Department of Proteomics and Signal Transduction, Max Planck Institute of Biochemistry, Martinsried, Germany.
Nat Methods. 2011 Jul 10;8(8):655-8. doi: 10.1038/nmeth.1647.
Despite progress in mass spectrometry (MS)-based phosphoproteomics, large-scale in vivo analyses remain challenging. Here we report a 'spike-in' stable-isotope labeling with amino acids in cell culture (SILAC) methodology using standards derived from labeled mouse liver cell lines, using which we analyzed insulin signaling.
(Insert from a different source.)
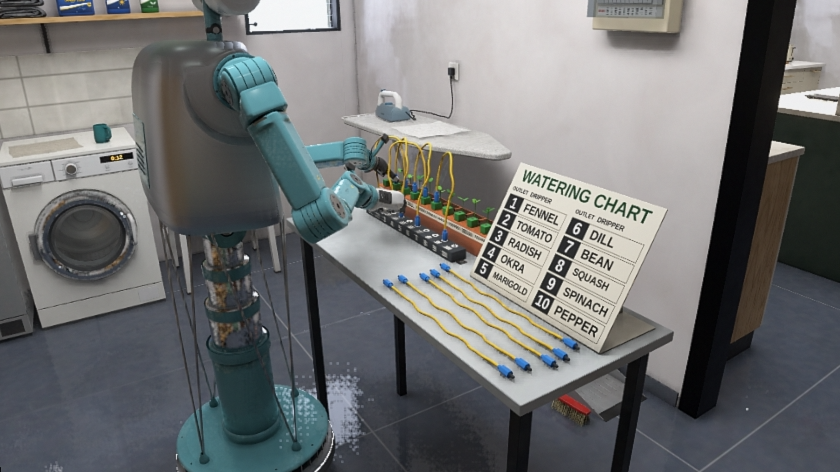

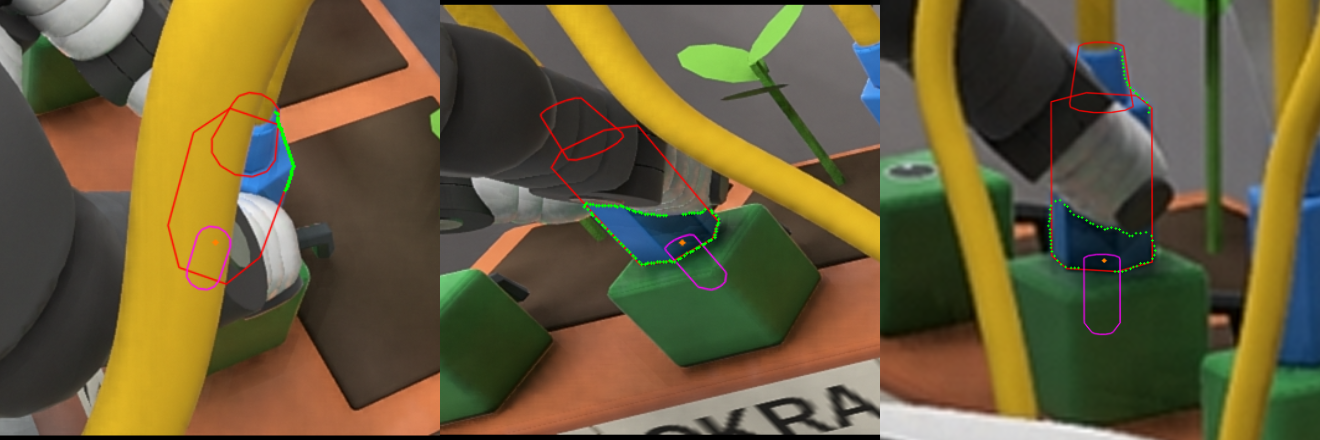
With this approach we identified 15,000 phosphosites and quantitatively compared 10,000 sites in response to insulin treatment, creating a very large, accurately quantified in vivo phosphoproteome dataset.
尽管基于质谱(MS)的磷酸化蛋白质组学取得了进展,但大规模的体内分析仍然具有挑战性。在这里,我们报告了一种使用源自标记的小鼠肝细胞系的标准品进行细胞培养中的“掺入”稳定同位素标记的氨基酸(SILAC)方法,我们使用该方法分析了胰岛素信号。通过这种方法,我们鉴定了 15000 个磷酸化位点,并定量比较了胰岛素处理后 10000 个位点,创建了一个非常大的、准确量化的体内磷酸化蛋白质组数据集。